Filed under Carnatic Music, Compositions in Tamil, Subramanya Bharathi

4 responses to “Dikku Teriyada Kattil

  1. Ramesh

    Wonderful post where you have excelled yourself in interpreting the lyrics. That it is a well known and famous song, in a language I know, enriched the enjoyment of the post.

    Maybe the creativity is enhanced by jet lag:)

    • Thank you Ramesh :) Indeed it is always a pleasure for me when I write posts on songs in Tamil or Hindi, languages which I understand well enough to appreciate even the nuances used by the poet. I can translate for myself instead of depending on web sources which can be iffy! As for creativity, my brain is in a fog most of the day so I don’t think I would like to thank jet lag at all!
      Cheers. Suja

  2. S RAGHAVAN

    I have listened many times Bharathiar’s songs like
    this. Who will not like Bharati’s songs?. I like
    carnatic music, although I have not learnt it. I
    should be ashamed to say this, because my father
    is a Carnatic musician, a disciple of Madurai Mani
    Iyer, and trained under Gurukulavasa.

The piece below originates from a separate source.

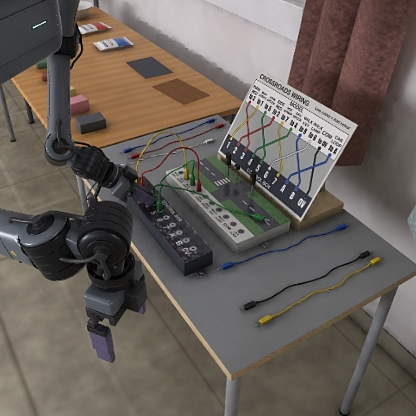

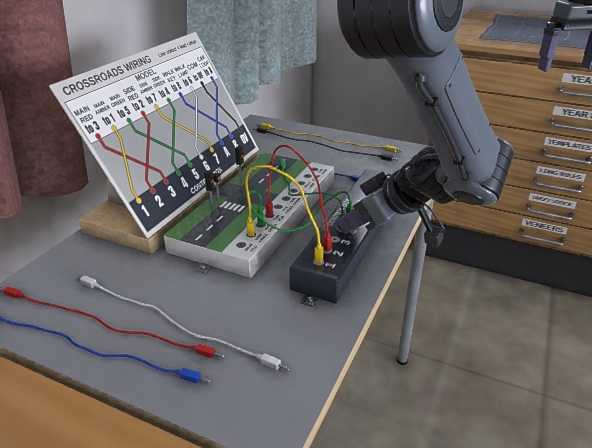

    • Thank you for your comment Raghavan :) Indeed Bharathi’s songs are very beloved to the Tamil people!

      As to not having learnt Carnatic Music in spite of such illustrious family tradition, there should be no shame in it. You know, one is obliged to do whatever is required for work maybe and sometimes the same kind of duty ties us to things we do for our family. But music, painting, dance and such other art forms, one should do solely for oneself, don’t you think? There should be no shame in the choices here, surely? But at least you listen and take pleasure in it, that itself is great gift!